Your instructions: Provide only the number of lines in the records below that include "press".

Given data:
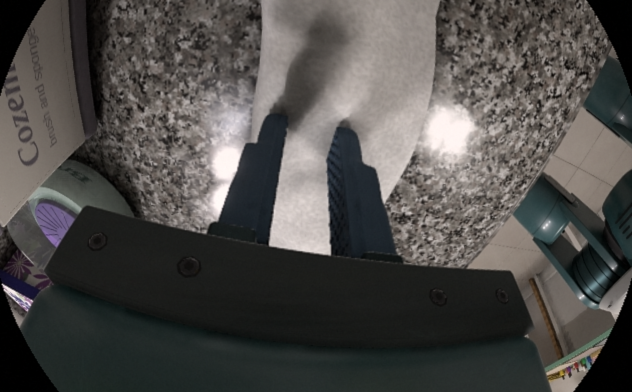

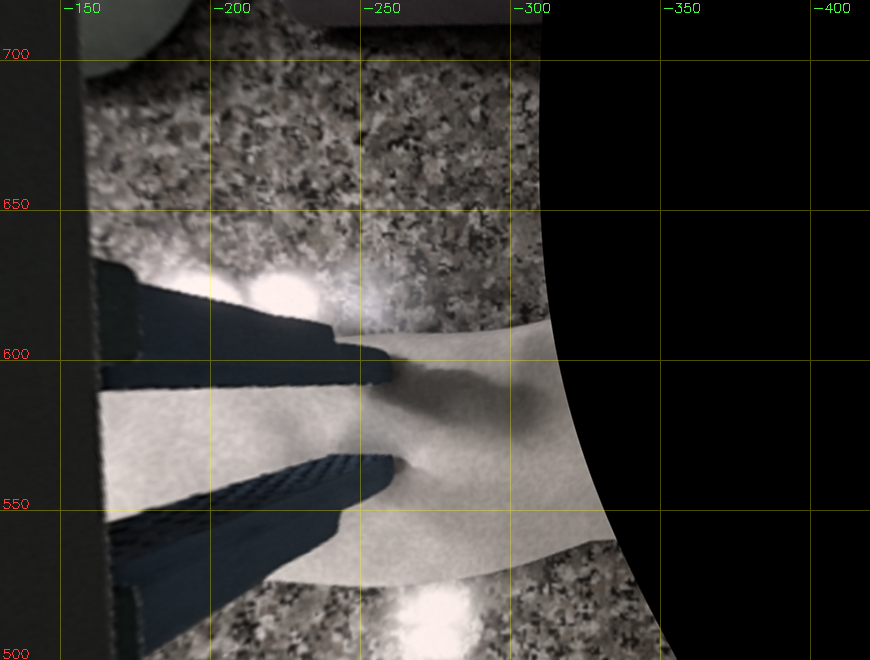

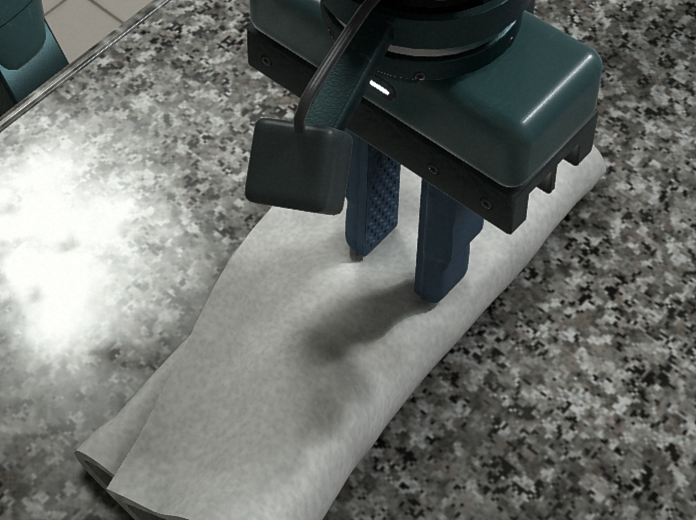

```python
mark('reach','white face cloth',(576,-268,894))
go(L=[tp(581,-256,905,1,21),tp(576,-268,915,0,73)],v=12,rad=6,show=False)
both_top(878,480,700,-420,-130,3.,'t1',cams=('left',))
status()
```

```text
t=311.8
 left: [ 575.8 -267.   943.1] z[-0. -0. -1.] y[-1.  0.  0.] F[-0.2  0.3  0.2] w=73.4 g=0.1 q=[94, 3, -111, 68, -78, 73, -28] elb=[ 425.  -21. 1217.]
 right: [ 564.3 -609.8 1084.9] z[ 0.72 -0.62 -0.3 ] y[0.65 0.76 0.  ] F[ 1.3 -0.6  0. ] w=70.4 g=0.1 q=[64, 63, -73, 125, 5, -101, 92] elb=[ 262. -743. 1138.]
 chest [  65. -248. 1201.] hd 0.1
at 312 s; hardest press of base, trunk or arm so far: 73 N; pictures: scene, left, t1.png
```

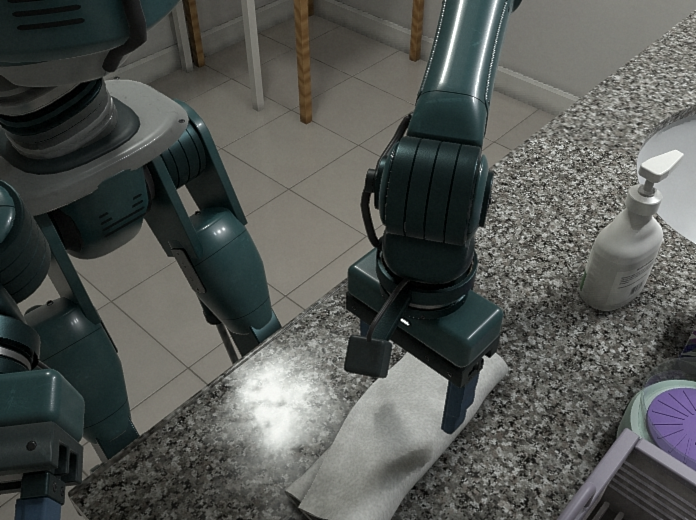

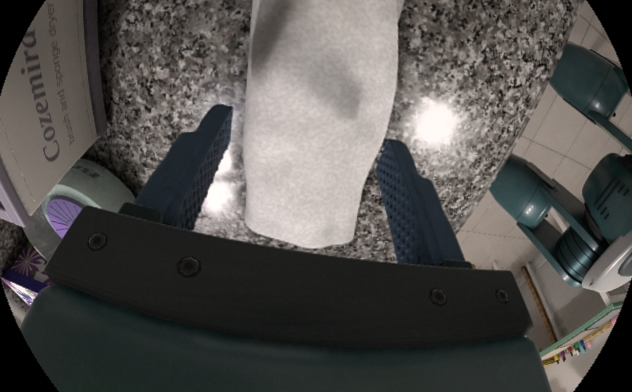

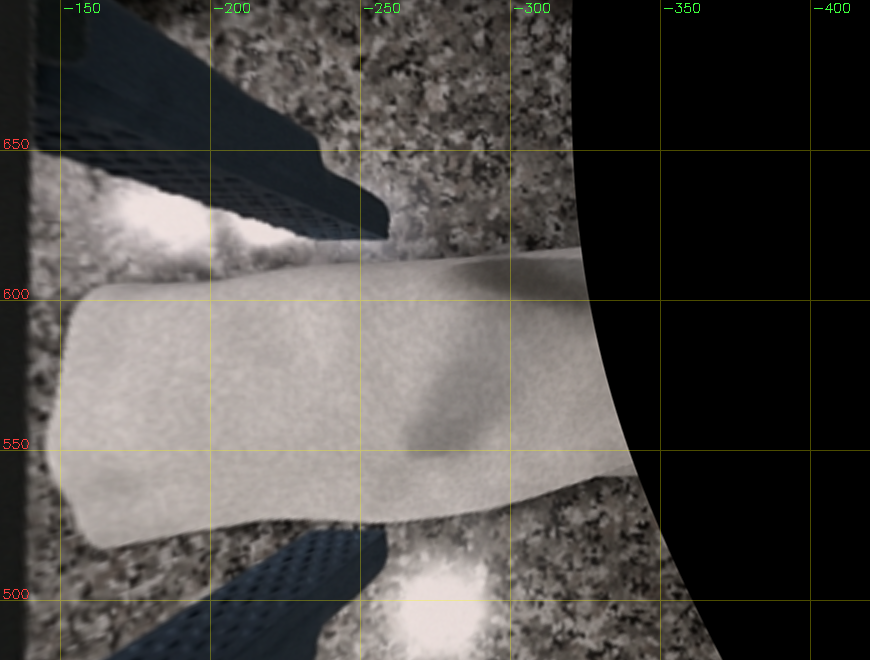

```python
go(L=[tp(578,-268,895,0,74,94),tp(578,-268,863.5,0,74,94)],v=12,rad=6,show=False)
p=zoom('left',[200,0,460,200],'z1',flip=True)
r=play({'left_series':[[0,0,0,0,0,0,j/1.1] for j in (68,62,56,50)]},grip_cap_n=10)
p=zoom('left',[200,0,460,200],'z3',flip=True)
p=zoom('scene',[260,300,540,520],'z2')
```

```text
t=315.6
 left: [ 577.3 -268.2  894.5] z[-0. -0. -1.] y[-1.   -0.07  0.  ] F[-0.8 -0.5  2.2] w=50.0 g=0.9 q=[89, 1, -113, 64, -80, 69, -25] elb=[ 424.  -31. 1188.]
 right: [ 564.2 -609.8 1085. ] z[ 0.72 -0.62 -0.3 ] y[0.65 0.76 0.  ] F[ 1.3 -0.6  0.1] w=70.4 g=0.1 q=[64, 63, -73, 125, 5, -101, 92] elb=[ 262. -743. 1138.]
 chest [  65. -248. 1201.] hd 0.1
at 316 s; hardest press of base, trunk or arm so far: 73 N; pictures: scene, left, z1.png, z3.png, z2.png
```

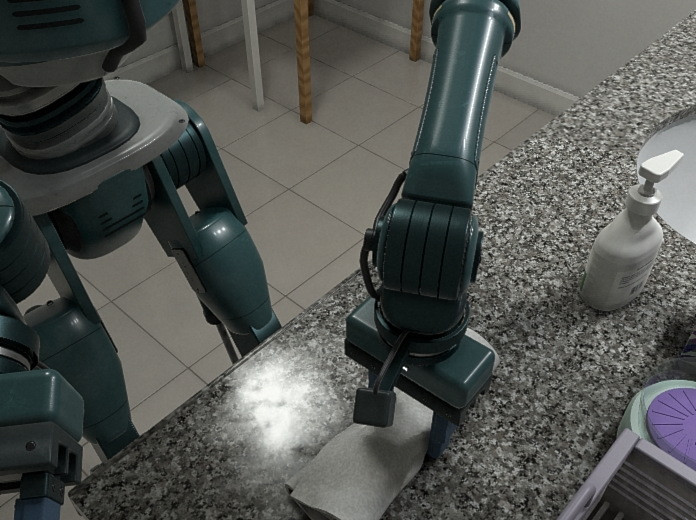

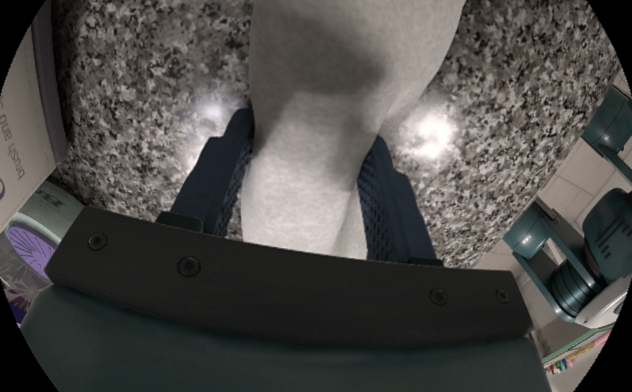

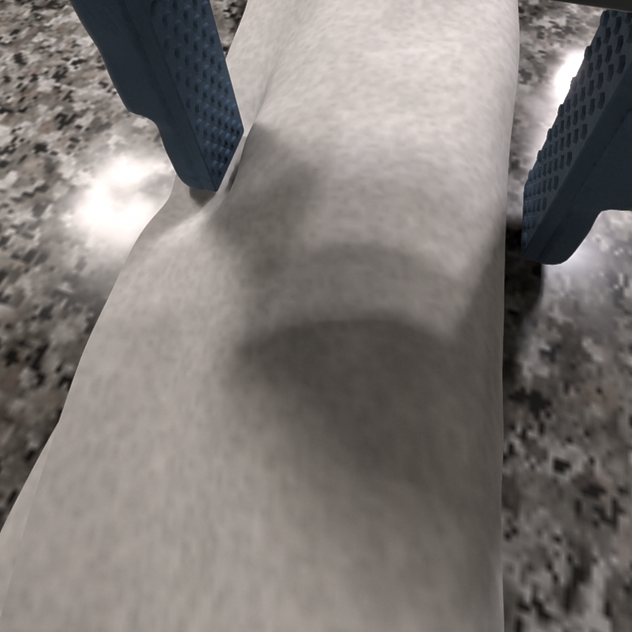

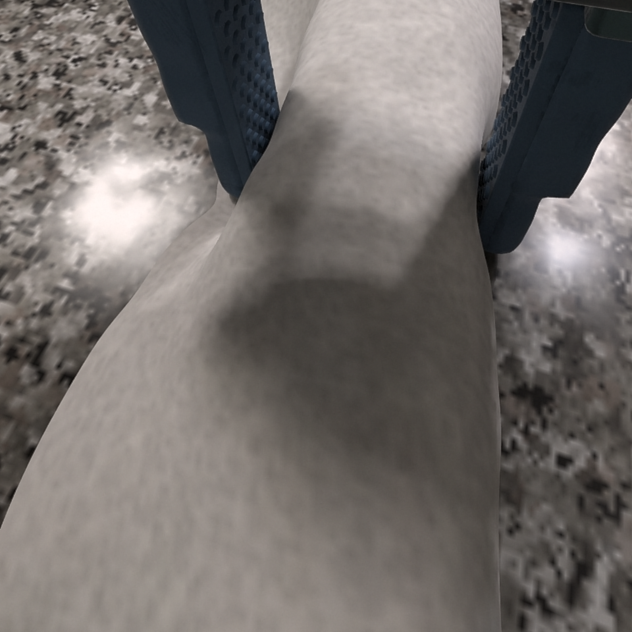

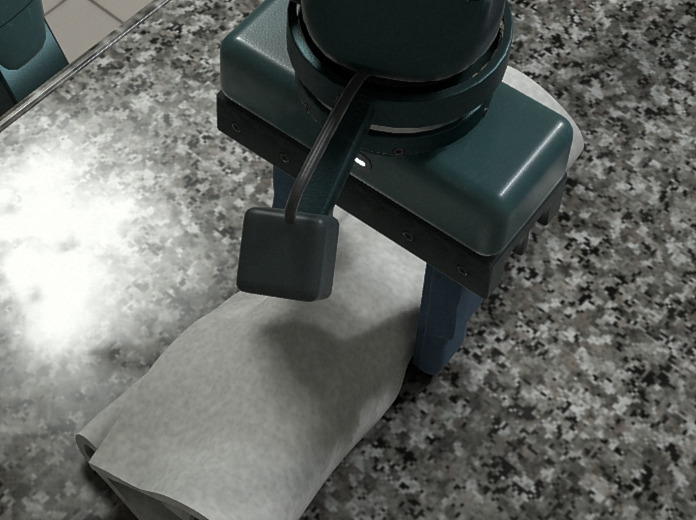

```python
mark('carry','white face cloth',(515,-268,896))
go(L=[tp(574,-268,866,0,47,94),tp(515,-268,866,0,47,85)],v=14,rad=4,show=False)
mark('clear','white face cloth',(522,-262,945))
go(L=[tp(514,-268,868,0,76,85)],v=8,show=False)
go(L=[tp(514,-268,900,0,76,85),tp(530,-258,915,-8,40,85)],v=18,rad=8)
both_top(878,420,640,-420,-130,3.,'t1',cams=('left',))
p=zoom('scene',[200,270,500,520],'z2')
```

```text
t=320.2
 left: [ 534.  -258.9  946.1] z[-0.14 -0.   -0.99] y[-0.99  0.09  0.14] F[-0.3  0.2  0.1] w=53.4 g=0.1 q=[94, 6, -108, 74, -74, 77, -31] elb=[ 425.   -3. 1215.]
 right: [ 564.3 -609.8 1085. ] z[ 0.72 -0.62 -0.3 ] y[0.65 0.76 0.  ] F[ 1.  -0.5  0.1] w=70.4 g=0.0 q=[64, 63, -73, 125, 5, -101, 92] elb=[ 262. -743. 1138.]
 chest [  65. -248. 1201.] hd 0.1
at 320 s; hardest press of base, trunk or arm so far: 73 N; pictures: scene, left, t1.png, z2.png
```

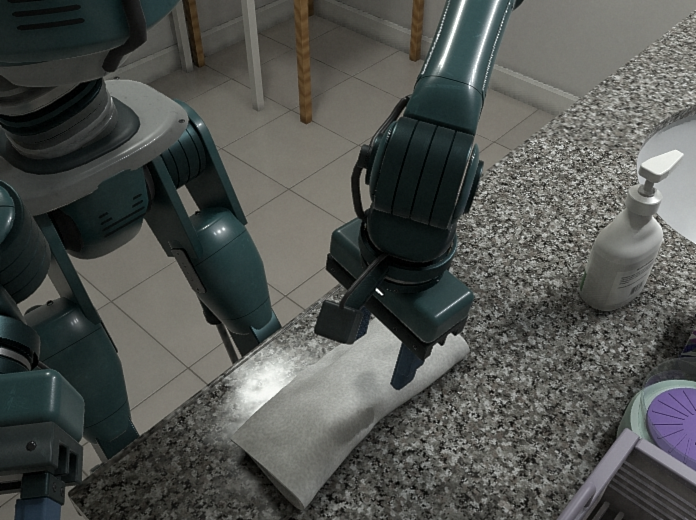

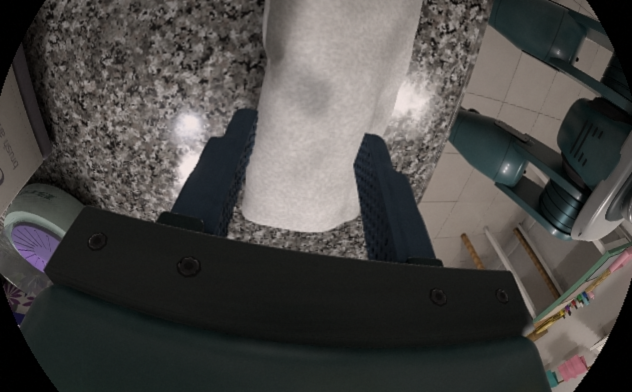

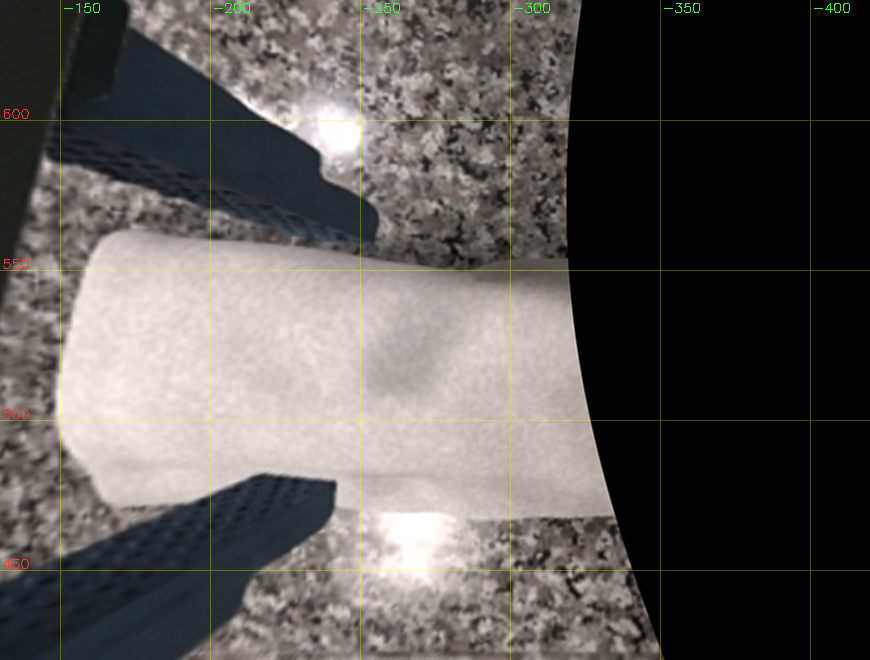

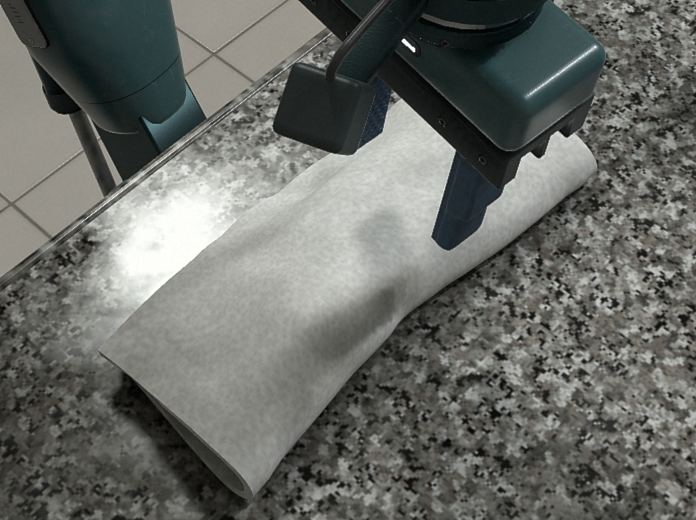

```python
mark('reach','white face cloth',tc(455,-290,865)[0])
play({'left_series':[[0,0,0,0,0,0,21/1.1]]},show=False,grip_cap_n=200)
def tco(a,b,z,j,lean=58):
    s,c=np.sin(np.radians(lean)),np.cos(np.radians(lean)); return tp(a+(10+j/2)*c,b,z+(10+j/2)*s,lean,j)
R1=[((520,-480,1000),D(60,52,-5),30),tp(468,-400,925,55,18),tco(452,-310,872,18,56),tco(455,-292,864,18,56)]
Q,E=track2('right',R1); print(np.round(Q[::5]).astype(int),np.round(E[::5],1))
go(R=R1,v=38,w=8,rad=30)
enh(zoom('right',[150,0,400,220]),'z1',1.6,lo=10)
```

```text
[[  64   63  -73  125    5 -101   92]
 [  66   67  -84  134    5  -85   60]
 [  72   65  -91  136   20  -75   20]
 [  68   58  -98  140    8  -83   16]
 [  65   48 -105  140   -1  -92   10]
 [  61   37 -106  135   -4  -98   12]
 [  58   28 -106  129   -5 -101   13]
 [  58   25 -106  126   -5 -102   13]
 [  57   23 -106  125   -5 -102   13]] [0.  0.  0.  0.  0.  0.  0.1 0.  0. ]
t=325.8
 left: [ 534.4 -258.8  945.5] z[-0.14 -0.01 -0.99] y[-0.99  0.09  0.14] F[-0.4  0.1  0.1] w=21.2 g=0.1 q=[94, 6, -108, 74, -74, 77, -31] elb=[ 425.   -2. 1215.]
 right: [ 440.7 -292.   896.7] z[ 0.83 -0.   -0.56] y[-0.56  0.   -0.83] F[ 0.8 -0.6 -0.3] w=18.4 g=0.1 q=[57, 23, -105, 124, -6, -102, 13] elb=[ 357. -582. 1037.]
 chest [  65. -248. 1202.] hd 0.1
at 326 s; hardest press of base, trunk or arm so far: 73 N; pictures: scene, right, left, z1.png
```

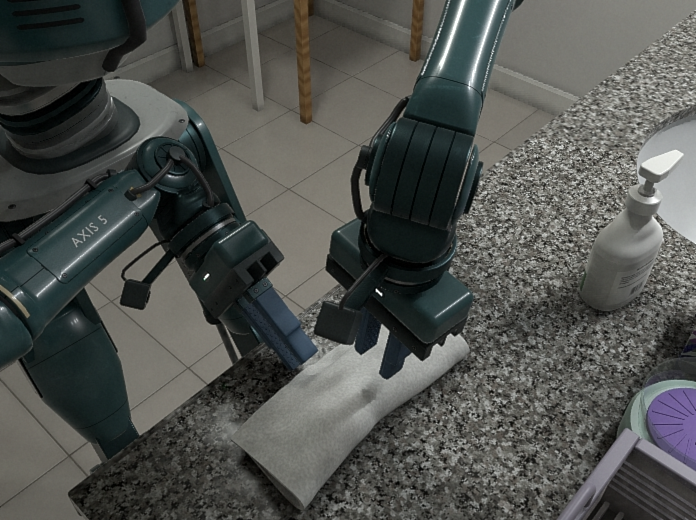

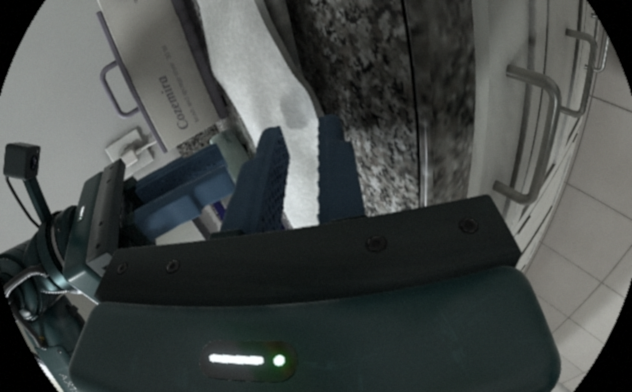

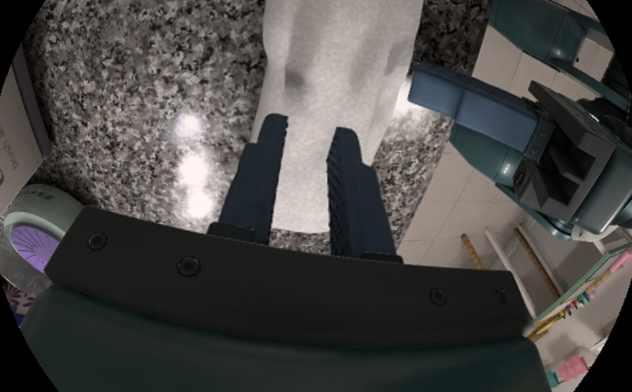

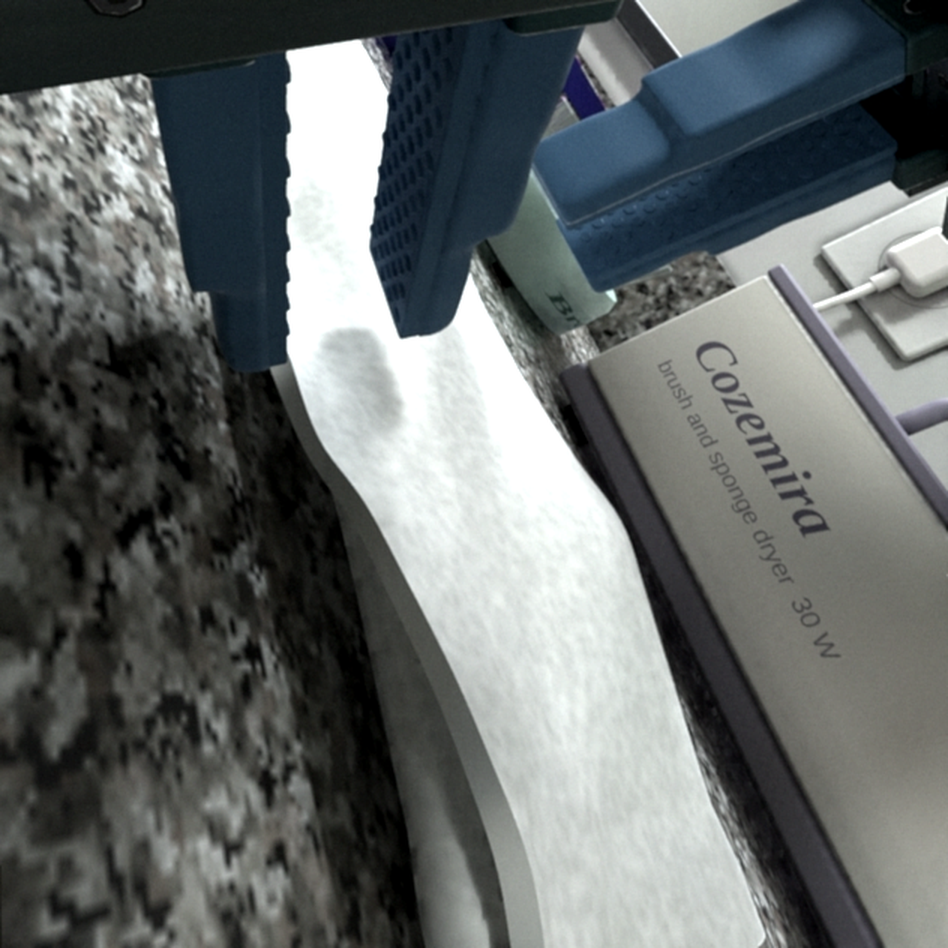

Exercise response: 4